Targeting AhR: A Promising New Approach to Cancer Immunotherapy

How an oral inhibitor may have the potential to reactivate the immune system and tackle tumor growth.

It infiltrates, learns, adapts and grows. Cancer is a clever disease that has pushed the limits of medicine – and the human body – for centuries. Current estimates show that there will be 27.5 million new cases of cancer each year by 2040.1

 

Typically, when an infection strikes the body, our immune system deploys T cells to target and destroy invading pathogens. T cells are also deployed to destroy abnormal, malfunctioning cells such as cancer cells. But cancer stays one step ahead, using mechanisms to hide and sending mixed signals to avoid an attack. Less than a decade ago, first-generation immunotherapies, called immune checkpoint inhibitors (ICIs), delivered a major breakthrough in cancer therapy. Targeting a pathway that cancer uses to suppress the immune system, ICIs can reactivate the body’s defense with significantly improved outcomes for a subset of patients with a broad variety of cancers, even in the metastatic setting.

 

For most, however, the effects are not realized: roughly 70% of patients with various tumors do not respond to ICI treatment.
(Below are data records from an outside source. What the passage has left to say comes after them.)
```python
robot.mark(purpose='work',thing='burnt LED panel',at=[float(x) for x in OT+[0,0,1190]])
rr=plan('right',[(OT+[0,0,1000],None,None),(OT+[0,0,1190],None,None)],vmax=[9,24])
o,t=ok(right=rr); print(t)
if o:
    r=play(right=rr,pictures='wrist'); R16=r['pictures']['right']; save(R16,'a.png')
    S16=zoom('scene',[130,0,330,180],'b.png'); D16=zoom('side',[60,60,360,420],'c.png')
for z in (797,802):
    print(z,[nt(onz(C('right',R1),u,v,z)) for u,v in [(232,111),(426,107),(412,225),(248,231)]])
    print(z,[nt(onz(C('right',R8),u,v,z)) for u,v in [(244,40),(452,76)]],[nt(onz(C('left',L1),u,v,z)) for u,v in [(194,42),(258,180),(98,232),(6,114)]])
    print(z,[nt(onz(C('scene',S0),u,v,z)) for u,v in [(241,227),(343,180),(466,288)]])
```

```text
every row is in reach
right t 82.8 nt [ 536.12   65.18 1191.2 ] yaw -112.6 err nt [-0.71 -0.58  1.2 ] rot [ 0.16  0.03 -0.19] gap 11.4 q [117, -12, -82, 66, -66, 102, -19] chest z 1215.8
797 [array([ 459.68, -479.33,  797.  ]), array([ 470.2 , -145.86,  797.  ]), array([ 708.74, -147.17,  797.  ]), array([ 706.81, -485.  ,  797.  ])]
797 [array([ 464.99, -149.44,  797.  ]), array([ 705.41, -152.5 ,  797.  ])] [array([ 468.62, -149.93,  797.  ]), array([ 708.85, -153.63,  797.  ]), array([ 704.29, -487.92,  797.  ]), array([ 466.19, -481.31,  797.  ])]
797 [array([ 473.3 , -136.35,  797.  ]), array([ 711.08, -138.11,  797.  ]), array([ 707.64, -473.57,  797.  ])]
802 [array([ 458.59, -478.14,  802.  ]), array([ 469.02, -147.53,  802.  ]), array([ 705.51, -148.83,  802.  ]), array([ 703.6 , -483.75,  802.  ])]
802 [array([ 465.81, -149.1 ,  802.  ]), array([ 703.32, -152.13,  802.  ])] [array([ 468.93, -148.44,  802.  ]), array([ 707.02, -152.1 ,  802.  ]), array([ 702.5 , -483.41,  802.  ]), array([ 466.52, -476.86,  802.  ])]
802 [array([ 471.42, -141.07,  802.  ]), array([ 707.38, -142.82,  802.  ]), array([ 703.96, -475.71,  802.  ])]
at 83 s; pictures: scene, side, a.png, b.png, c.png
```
Cancer seems to have found yet more ways to out-smart the immune system. But now, Bayer is targeting what appears to be a key player in orchestrating immune escape: the aryl hydrocarbon receptor (AhR).

 

Expert insights: Immunity through innovation

Dr. Ilona Gutcher, Group Leader Immuno-Oncology Research at Bayer, is the leading research pharmacology expert on the AhR. She reveals, “More and more research suggests that the AhR, once activated, triggers events that suppress immune responses and promote tumor progression. The AhR appears to be a central mediator in the whole process, so inhibiting it may reactivate immune responses and provide a new therapeutic strategy for patients with cancer."

 

As part of a strategic research collaboration between Bayer and Michael Platten’s group at the German Cancer Research Center (DKFZ), scientists have developed a selective AhR inhibitor that is now being tested in a clinical trial in patients with advanced solid cancers.

 

The AhR inhibitor is intending a powerful double-act on the immune system. Firstly, to reinvigorate the immune response by stimulating the activity and function of cytotoxic T cells and dendritic cells, the latter resulting in activation of even more T cells. Secondly, to decrease immune suppressive processes by blocking the function of regulatory T cells and suppressive myeloid cells.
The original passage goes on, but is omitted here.